Microbiota Composition ◽

Dietary Intakes ◽

Microbial Composition ◽

Gut Microbiota Composition

Abstract Background There is mounting evidence that individuals with kidney disease have an abnormal gut microbiota composition. No studies to date have summarised the evidence to categorise how the gut microbiota profile of individuals with kidney disease may differ from healthy controls. Synthesis of this evidence is important to inform future clinical trials. This systematic review aims to characterise differences of the gut microbiota composition in adults with kidney disease, as well as to describe the functional capacity of the gut microbiota and reporting of diet as a confounder in these studies. Methods Included studies were those that investigated the gut microbial community in adults with any type of kidney disease and compared this to the profile of healthy controls.
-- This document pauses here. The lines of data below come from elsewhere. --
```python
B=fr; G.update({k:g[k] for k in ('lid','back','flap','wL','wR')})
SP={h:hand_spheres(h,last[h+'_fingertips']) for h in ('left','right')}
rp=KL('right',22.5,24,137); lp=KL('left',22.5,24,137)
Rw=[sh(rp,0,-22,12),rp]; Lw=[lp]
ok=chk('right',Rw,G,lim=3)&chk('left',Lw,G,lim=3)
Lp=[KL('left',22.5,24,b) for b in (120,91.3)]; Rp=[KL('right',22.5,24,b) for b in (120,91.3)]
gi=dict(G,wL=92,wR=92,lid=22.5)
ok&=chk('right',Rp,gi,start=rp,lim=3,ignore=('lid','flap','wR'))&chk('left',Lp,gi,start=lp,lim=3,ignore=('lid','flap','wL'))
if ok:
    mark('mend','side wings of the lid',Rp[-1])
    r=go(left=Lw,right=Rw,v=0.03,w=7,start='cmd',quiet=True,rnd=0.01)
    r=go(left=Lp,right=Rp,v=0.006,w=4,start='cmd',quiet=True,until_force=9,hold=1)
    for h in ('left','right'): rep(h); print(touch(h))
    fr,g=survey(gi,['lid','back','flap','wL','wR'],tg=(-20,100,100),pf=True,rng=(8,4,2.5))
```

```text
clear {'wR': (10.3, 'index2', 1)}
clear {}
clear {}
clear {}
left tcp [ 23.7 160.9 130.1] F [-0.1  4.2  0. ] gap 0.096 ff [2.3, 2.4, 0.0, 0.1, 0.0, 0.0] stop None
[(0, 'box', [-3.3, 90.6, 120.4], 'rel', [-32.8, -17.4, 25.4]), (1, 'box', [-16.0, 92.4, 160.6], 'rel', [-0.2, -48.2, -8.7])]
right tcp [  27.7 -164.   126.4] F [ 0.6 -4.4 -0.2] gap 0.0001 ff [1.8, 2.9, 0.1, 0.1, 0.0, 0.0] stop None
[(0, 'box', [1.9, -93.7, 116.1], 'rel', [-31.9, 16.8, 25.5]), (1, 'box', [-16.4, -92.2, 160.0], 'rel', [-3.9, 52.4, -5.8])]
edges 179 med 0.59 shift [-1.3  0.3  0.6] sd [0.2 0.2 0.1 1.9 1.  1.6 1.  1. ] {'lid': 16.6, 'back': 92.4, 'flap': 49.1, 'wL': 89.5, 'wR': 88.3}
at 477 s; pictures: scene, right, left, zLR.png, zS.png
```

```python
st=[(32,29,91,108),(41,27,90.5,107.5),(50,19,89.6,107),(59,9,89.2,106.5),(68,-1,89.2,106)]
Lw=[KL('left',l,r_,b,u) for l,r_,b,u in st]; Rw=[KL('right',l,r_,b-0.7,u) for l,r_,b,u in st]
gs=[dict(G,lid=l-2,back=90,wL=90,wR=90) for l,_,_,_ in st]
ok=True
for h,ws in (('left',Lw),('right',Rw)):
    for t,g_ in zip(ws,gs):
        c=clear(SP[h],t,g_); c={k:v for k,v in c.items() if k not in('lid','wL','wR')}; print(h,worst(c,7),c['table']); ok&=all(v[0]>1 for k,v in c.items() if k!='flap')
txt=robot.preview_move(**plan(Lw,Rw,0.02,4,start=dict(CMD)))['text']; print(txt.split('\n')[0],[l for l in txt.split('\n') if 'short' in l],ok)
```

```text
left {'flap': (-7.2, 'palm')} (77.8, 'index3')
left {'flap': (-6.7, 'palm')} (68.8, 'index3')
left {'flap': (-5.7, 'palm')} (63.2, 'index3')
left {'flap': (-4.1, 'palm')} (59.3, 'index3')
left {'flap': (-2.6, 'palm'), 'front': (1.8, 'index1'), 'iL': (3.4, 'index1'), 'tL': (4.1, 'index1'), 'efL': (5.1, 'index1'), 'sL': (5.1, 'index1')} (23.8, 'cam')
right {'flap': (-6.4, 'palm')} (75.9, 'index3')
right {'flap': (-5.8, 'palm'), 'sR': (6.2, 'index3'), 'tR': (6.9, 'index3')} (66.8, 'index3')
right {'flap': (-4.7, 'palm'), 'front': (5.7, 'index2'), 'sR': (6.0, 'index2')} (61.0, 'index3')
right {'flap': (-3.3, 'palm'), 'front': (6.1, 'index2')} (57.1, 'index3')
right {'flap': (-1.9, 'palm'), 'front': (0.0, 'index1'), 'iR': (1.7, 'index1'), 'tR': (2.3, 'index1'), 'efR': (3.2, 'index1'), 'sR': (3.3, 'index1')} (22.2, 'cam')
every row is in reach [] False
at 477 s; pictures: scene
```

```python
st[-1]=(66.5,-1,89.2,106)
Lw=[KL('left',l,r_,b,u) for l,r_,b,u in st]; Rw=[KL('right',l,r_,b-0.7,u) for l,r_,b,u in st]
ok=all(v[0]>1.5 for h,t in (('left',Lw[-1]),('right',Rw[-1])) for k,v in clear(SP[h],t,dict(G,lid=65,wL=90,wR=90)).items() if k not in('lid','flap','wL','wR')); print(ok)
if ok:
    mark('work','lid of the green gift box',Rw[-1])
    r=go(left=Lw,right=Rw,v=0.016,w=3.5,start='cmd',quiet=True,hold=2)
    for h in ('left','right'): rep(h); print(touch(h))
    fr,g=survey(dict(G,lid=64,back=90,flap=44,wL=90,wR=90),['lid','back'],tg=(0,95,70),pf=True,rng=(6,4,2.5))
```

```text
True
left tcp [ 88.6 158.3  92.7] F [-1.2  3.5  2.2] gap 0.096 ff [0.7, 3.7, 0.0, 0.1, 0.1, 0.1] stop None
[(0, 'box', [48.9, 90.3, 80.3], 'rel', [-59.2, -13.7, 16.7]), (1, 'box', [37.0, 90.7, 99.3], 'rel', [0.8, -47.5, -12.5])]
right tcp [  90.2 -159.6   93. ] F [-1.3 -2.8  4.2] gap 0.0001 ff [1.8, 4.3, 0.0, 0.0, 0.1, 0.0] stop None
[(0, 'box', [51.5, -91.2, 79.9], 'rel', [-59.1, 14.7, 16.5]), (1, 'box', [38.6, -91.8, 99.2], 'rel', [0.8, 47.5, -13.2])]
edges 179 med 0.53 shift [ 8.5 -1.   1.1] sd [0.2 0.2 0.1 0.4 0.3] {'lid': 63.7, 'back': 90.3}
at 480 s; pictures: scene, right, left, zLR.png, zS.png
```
Six scientific databases (CINHAL, Medline, PubMed, Scopus, Web of Science, Cochrane Library) as well as selected grey literature sources were searched up until August 2018. Quality assessment was undertaken independently by three authors. The system of evidence level criteria was employed to quantitatively evaluate the alteration of microbiota by strictly considering the number, methodological quality and consistency of the findings. Additional findings relating to altered functions of the gut microbiota, dietary intakes and dietary methodologies used were qualitatively summarised. Results Sixteen articles, reporting 15 studies met the eligibility criteria and included a total of 540 adults with kidney disease and 1117 healthy controls. Compared to healthy controls, individuals with kidney disease had increased abundances of Enterobacteriaceae, and decreased abundances of Coprococcus and Prevotella. Adults with kidney stones also had an altered microbial composition with variations to Bacteroides, Lachnospiraceae NK4A136 group, Ruminiclostridium 5 group, Dorea, Enterobacter, Christensenellaceae and its genus Christensenellaceae R7 group. Altered microbial functions in adults with kidney disease were reported, particularly in the context of metabolic pathways relating to urea and uremic toxin generation. Only three of the 16 articles accounted for diet, and of these studies only two used a valid dietary assessment method. Conclusions The gut microbiota profile of adults with kidney disease differs from healthy controls. Future study designs should include adequate reporting of important confounders such as dietary intakes to assist with interpretation of findings.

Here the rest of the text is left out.